The Social Security benefits you receive during retirement may not be completely tax-free income. In general, Social Security income is not taxed; it is only when you earn additional income (either by continuing to work or from investments) that tax begins to play a role in your Social Security income.

If, however, you do not earn or receive other income throughout the year, you should not have to worry about being taxed on your Social Security benefits.

Provisional Income

To determine whether or not you owe taxes, you need to calculate your provisional income.

To do so, consider your earned wages from working (and your spouse’s, if you’re married), any additional sources of income, and even your tax-exempt interest income, such as from municipal bonds (but not Roth IRA withdrawals).

Add that sum to half of the social security benefits you received to arrive at your provisional income.

Limits

Once you find your provisional income, you can determine whether you exceed the predetermined thresholds, which depend on your marital status. For tax year 2015, if you’re single, you can make up to $25,000 in provisional income before paying taxes on Social Security income.

If you make between $25,000 and $34,000, you may be subject to taxation on up to 50 percent of your Social Security income, while a provisional income of $34,000 and above may subject you to up to 85 percent taxation.

For married couples filing jointly, the numbers shift slightly higher: the 50 percent taxation threshold is $32,000, and the 85 percent threshold is $44,000. Fortunately, you will never owe taxes on 100 percent of your Social Security income, regardless of your provisional income and filing status.

A married couple filing separately may have to pay taxes on 85 percent of their Social Security income, no matter how low their provisional income is, so filing separately is not a viable option for those trying to avoid the tax. The only situation that this does work in is when a couple did not live together for part of the year.

Examples:

Say you and your spouse each earned $12,000 at your part-time jobs this Taxes on Social Security Benefits 2 year. You also earned $15,000 in investment income, and you received a total of $24,000 in Social Security benefits.Your provisional income is $51,000. We arrived at this number by adding your wages, interest income and half of your Social Security benefits. As a married couple filing jointly, $51,000 is above both thresholds, so you might owe taxes on 85 percent of your $24,000 Social Security benefit.

Your provisional income is $51,000. We arrived at this number by adding your wages, interest income and half of your Social Security benefits.As a married couple filing jointly, $51,000 is above both thresholds, so you might owe taxes on 85 percent of your $24,000 Social Security benefit.
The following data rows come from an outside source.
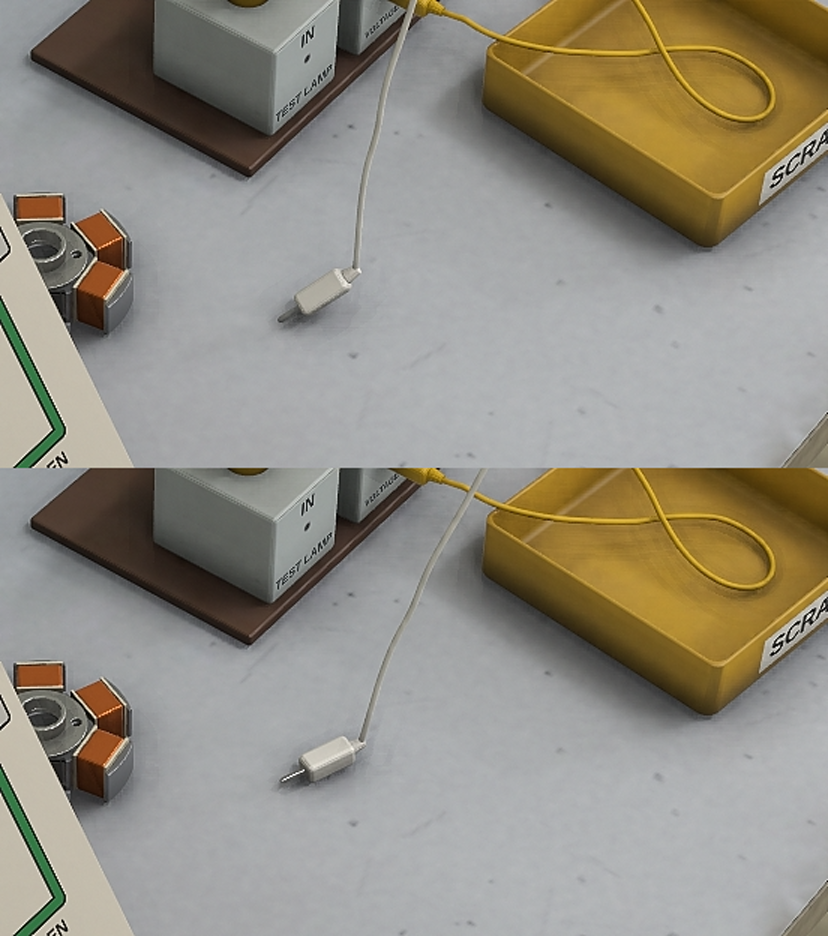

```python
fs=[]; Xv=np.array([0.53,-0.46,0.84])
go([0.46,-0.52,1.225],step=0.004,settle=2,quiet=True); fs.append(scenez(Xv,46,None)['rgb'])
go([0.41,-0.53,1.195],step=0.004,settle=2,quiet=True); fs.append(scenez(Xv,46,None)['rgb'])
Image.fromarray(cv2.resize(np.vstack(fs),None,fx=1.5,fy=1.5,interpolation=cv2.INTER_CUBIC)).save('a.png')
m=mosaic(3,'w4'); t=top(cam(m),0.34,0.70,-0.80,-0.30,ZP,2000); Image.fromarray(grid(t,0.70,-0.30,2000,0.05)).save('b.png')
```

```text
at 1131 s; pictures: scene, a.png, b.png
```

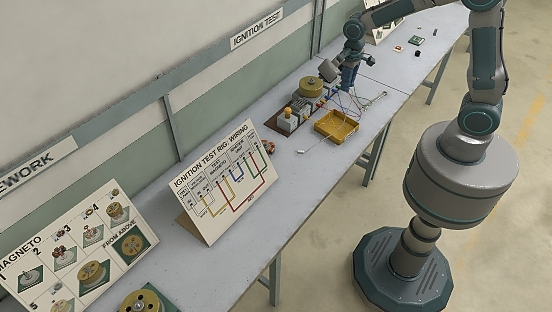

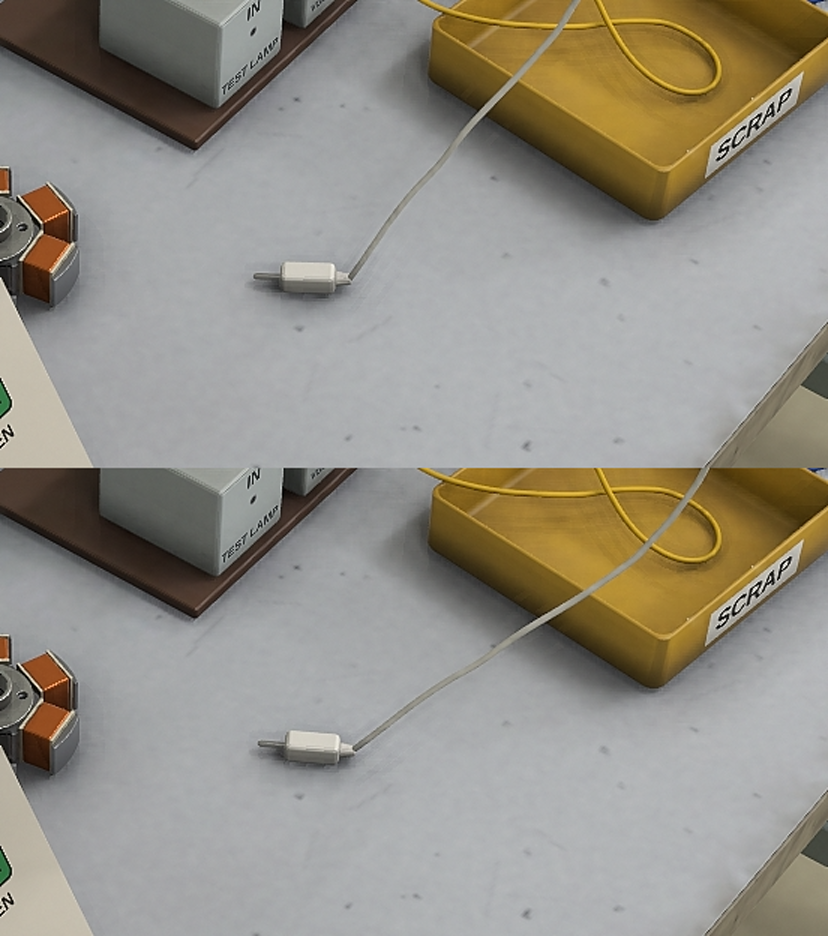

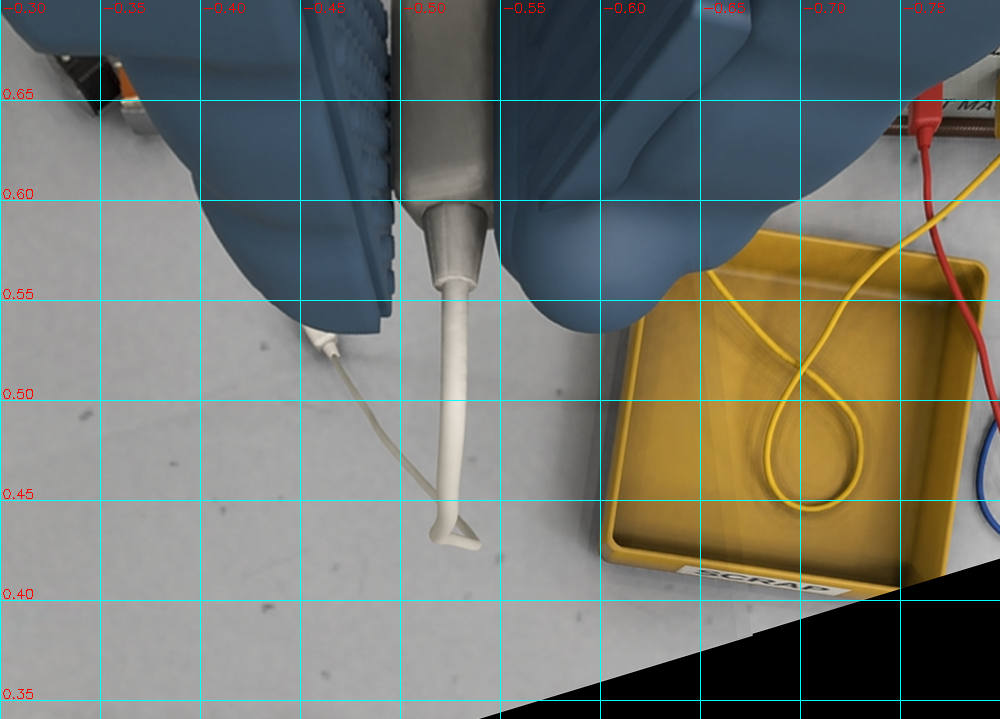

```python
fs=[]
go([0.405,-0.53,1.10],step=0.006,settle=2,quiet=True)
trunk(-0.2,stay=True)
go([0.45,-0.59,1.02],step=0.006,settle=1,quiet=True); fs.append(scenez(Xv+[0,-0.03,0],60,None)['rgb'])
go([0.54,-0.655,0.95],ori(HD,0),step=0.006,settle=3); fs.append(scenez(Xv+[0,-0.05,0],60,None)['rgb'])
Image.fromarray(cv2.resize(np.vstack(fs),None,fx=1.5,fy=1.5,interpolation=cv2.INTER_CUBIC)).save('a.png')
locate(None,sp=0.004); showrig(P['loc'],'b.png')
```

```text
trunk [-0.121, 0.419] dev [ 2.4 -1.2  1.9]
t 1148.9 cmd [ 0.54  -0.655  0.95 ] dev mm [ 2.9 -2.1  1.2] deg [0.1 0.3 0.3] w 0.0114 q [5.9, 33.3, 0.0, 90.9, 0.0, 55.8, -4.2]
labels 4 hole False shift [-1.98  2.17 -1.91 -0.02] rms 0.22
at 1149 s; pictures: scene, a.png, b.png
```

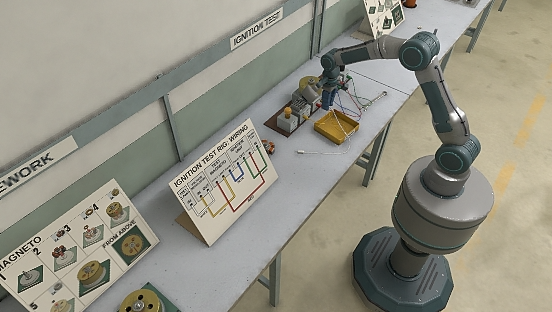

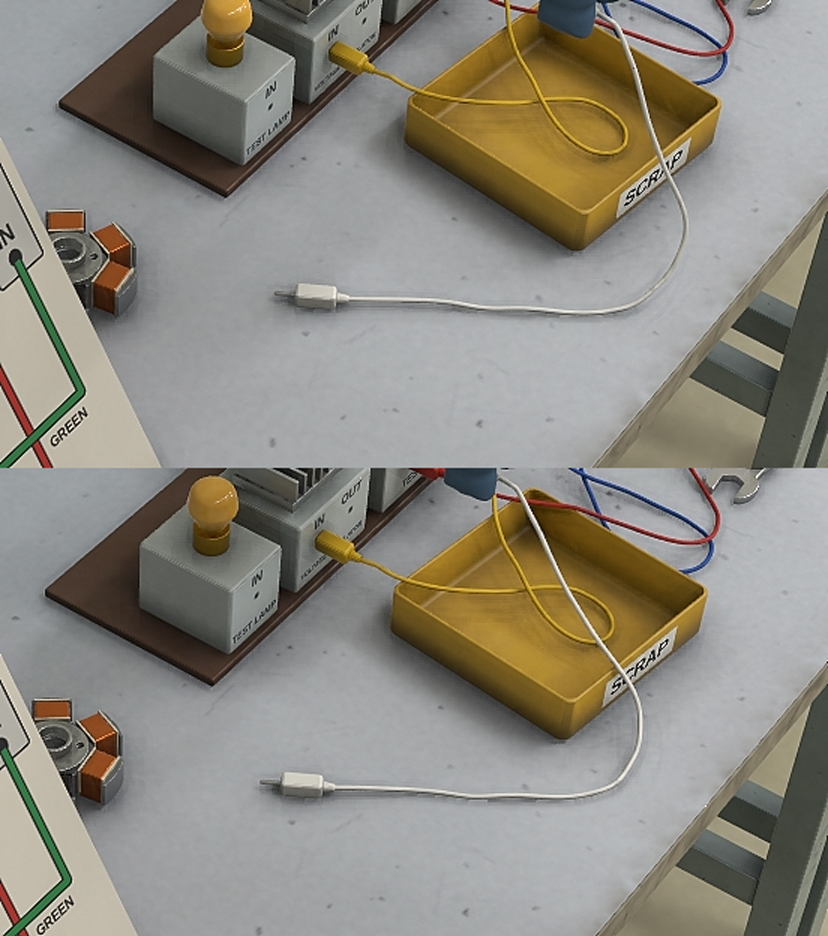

As a married couple filing jointly, $51,000 is above both thresholds, so you might owe taxes on 85 percent of your $24,000 Social Security benefit.

If you were single, still earned $12,000 this year, received $10,000 in investment income and $10,000 in Social Security benefits, your provisional income is $27,000. In this example, you may have to pay taxes on 50 percent of your Social Security benefits.

How to File

If you owe taxes on your Social Security benefits, you’ll have to use Form 1040 or Form 1040A. Use Form SSA-1099, which you should receive prior to filing, to help determine your provisional income.

This form shows the amount of benefits you received in a given tax year. IRS Publication 915 contains a worksheet that can help you estimate the amount of taxable Social Security income you have and how much you owe. When you do determine what percentage of benefits you owe taxes on, those benefits are taxed at your regular income rate.If it would be helpful to you, you may be able to pay your Social Security benefits taxes via quarterly estimated tax payments or choose to have taxes withheld throughout the year.

If it would be helpful to you, you may be able to pay your Social Security benefits taxes via quarterly estimated tax payments or choose to have taxes withheld throughout the year.

Tax Strategies

The best way to manage your Social Security taxation is to consult with an advisor or tax professional. However, there are also several rules of thumb that may work for your situation:

  • Try to accelerate income into a single year to avoid paying high taxes over a number of years.
  • If you’re close to the threshold, hold off accepting income until the following year, if possible.
  • Contribute to pre-tax 401(k) or IRA accounts to shelter cash savings from tax.
  • If you’re converting a traditional IRA to a Roth account, it may be helpful to spread the conversions over several years.
  • Delay claiming Social Security benefits until after full retirement age.
  • Delay withdrawing from retirement accounts until necessary.
  • If you’re still working, full or part time, consider decreasing your hours to lower your wage income.